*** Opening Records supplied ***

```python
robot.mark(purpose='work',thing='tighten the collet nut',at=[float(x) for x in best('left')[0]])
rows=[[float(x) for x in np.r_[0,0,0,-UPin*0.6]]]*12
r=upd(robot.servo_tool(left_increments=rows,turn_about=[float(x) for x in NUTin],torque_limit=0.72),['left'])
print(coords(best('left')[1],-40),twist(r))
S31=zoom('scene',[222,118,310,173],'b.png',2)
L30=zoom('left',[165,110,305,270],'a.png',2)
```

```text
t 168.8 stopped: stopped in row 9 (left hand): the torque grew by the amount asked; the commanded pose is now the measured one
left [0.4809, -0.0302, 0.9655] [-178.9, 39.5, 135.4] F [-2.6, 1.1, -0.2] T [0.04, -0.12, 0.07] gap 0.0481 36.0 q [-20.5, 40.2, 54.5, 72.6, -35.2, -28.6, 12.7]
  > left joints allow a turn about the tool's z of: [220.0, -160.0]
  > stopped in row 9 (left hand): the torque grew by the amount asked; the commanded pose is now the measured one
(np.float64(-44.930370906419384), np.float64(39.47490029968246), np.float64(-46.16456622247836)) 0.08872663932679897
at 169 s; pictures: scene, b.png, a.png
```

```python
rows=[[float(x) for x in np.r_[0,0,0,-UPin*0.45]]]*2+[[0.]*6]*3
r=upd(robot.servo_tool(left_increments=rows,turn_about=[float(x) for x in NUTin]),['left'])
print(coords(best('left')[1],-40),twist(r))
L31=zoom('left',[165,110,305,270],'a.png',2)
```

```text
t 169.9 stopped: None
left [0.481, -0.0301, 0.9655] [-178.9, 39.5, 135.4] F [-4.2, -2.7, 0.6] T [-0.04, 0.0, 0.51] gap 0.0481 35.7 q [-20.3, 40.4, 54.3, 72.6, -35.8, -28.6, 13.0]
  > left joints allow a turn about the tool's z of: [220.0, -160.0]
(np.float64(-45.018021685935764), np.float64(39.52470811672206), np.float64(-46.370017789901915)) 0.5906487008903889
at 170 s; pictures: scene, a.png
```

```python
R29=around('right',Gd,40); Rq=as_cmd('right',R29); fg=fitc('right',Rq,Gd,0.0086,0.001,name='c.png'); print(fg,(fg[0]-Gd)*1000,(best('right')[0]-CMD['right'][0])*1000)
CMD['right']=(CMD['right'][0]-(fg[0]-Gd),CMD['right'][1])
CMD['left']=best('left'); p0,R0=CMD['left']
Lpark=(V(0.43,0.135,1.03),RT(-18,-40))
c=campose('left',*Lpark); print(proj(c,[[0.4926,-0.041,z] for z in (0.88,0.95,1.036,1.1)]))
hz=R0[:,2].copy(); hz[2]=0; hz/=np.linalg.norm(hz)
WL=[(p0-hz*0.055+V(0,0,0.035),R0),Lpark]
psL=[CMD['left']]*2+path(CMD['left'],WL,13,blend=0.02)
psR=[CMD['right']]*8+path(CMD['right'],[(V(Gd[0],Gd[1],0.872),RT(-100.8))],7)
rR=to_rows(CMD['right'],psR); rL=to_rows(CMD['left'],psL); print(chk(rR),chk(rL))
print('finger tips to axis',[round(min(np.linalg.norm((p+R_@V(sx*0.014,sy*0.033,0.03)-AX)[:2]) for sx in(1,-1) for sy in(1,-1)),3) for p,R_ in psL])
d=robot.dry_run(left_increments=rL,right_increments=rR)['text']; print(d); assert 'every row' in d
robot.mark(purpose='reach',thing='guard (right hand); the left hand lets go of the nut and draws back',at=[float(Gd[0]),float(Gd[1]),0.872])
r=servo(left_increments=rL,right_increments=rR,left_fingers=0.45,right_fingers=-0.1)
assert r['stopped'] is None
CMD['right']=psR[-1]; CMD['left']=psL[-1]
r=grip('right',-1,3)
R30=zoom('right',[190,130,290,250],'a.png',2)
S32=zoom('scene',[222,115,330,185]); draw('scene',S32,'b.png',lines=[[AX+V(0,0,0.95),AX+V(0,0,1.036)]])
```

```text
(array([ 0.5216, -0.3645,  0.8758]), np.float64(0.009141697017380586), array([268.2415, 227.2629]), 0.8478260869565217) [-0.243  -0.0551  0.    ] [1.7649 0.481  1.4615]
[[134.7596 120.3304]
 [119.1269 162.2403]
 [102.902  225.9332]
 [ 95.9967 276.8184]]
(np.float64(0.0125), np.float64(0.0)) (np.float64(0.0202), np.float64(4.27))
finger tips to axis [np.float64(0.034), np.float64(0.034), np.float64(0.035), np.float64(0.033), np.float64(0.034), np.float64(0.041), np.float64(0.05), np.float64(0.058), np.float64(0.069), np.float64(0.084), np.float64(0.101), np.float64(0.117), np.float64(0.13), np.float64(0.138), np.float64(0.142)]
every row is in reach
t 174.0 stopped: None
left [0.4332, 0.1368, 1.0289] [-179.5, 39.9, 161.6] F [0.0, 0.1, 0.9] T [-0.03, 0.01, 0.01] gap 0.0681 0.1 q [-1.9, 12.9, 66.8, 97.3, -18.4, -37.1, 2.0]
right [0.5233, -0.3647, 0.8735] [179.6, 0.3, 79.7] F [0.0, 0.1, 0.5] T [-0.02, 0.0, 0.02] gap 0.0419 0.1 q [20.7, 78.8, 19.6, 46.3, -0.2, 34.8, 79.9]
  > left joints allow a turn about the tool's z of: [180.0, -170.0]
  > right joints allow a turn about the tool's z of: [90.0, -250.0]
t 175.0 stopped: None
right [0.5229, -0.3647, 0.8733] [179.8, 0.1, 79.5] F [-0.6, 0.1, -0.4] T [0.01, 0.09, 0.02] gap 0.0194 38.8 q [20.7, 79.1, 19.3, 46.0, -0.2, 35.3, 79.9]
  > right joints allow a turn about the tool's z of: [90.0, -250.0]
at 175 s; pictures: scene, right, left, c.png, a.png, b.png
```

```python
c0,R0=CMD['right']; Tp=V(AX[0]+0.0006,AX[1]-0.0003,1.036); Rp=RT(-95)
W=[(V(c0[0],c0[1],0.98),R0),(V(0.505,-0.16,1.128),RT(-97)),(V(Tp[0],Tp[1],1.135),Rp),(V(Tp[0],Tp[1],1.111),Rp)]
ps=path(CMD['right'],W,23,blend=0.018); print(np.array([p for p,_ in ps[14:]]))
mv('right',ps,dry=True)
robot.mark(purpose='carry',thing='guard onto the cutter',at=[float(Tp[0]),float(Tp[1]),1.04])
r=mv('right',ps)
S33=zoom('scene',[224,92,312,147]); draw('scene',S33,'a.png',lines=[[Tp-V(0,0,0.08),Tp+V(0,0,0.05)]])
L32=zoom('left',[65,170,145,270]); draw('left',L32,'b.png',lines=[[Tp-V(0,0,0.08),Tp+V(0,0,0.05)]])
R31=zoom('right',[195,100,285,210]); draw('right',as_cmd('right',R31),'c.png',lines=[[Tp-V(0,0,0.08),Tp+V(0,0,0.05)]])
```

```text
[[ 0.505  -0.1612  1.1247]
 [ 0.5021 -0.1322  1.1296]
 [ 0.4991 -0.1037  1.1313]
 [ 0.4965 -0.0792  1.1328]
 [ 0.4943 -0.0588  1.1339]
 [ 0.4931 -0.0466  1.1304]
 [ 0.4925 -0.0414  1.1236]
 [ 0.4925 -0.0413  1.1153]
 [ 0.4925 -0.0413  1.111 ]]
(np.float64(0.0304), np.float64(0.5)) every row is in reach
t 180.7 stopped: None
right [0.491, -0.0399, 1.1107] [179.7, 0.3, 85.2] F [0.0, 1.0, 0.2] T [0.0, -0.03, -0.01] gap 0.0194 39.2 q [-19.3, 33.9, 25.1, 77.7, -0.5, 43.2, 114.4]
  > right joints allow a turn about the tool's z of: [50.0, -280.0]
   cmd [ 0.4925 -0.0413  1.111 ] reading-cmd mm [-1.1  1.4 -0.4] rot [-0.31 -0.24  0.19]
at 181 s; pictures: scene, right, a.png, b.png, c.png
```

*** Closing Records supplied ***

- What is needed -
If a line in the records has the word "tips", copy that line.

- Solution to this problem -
print('finger tips to axis',[round(min(np.linalg.norm((p+R_@V(sx*0.014,sy*0.033,0.03)-AX)[:2]) for sx in(1,-1) for sy in(1,-1)),3) for p,R_ in psL])
finger tips to axis [np.float64(0.034), np.float64(0.034), np.float64(0.035), np.float64(0.033), np.float64(0.034), np.float64(0.041), np.float64(0.05), np.float64(0.058), np.float64(0.069), np.float64(0.084), np.float64(0.101), np.float64(0.117), np.float64(0.13), np.float64(0.138), np.float64(0.142)]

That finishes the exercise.